These claims may not be entirely wrong. However, they somehow reflect the implicit assumption that market building is a simple undertaking. I believe that this assumption is wrong. The market is not a technology that can be easily acquired or transferred, nor is it simply a legal order. It is a social order, reflecting the culture of society not less than the state of legislation and the organisation of production and distribution. This is why market building is difficult and inherently takes time. Indeed, the experience of more than thirty years of market building in Europe provides evidence that this is very much the case. And yet, despite the challenges it is currently facing, the European experience also suggests that - against all odds – targets can be achieved which at an earlier stage of the process were seen as illusory.
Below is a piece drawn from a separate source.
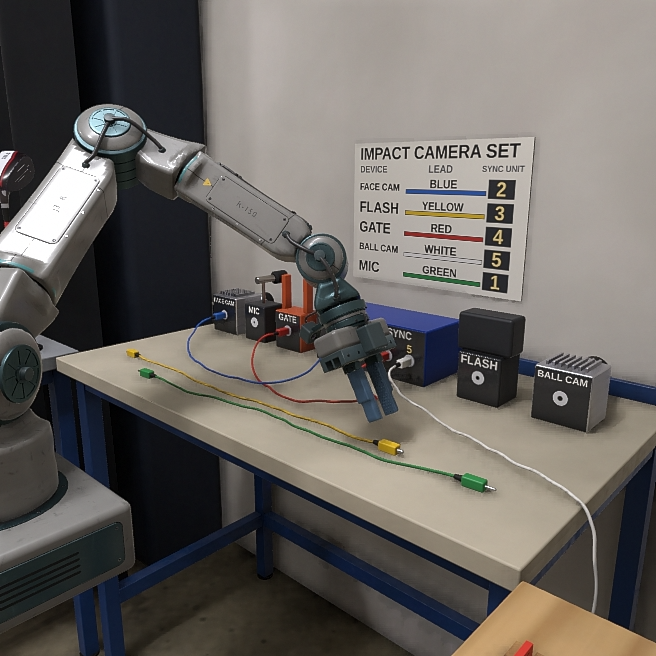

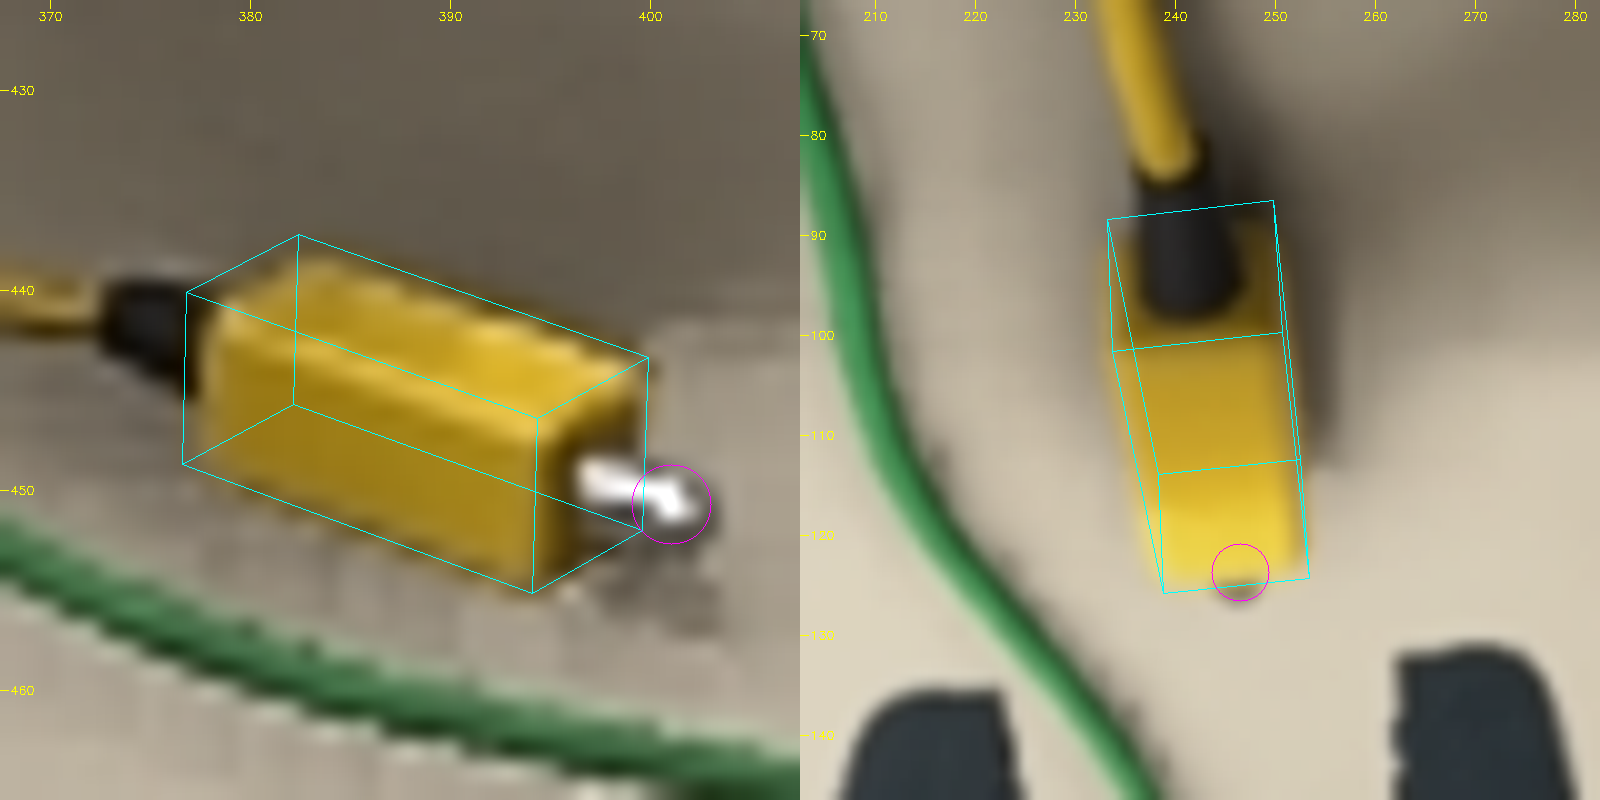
Thus, I am deeply convinced that difficulties or even setbacks should not induce to take a detour, as this detour is almost bound to lead into a dead end.

Building domestic markets - Principles

About fifteen years ago Russia and the EU engaged in unprecedented market building projects. The EU decided to complete the Single, Internal Market. Russia began transforming an economy that had been operating for more than seventy years under the principles of central planning, to one following the rules of the market. A widely shared assessment of both projects seems to be the following: much has been achieved, more needs to be done. Why does market building take so much time and why is it so difficult? Of course, political constraints play an important role, as - by definition - any change in society is inescapably linked with the political process. For sure, the building of markets represents such a fundamental change that political obstacles challenge the implementation of the project at almost each step of the process, as there are always groups and coalitions interested in retaining the status quo. To counter this, a strong civil society is needed where different and opposing interests engage in an open public discourse on economic issues in the respective forms of media. From a political point of view this means daring to take steps that may be unpopular in the short-run but serve the long-term goal, but also to delegate implementation to sound institutions free from corruption. From an economic point of view, this is most relevant with regard to the interest of consumers who are usually neglected in favour of entrenched producer’s interests in keeping their traditional rents.

At the same time, however, we have to recognise that market building is inherently difficult, not only made difficult by its opponents. Both the history of developed market economies and economic theory indicate that Adam Smith’s famous “invisible hand” produces the wonder of enhancing “the wealth of nations” only when spontaneous actions of individuals pursuing their self-interest are channelled in, and framed by the Rule of Law. Moreover, markets are not always perfect. Financial markets are a prime example, as they are prone to instabilities and crises, that potentially affect the well-being of many citizens. Market imperfections and failures, although often linked to public interference, are primarily caused by externalities and incomplete information, leading to situations where actions of individuals maximising their own benefits may be to the detriment of others. Economists call it “moral hazard” behaviour. For example, undercapitalised banks have an incentive to engage in risky investments as depositors – and not owners – would carry most of the losses in case of failure. Banking supervision aims at countering this moral hazard through minimum capital requirements and by providing banks with incentives to invest funds in a prudent manner.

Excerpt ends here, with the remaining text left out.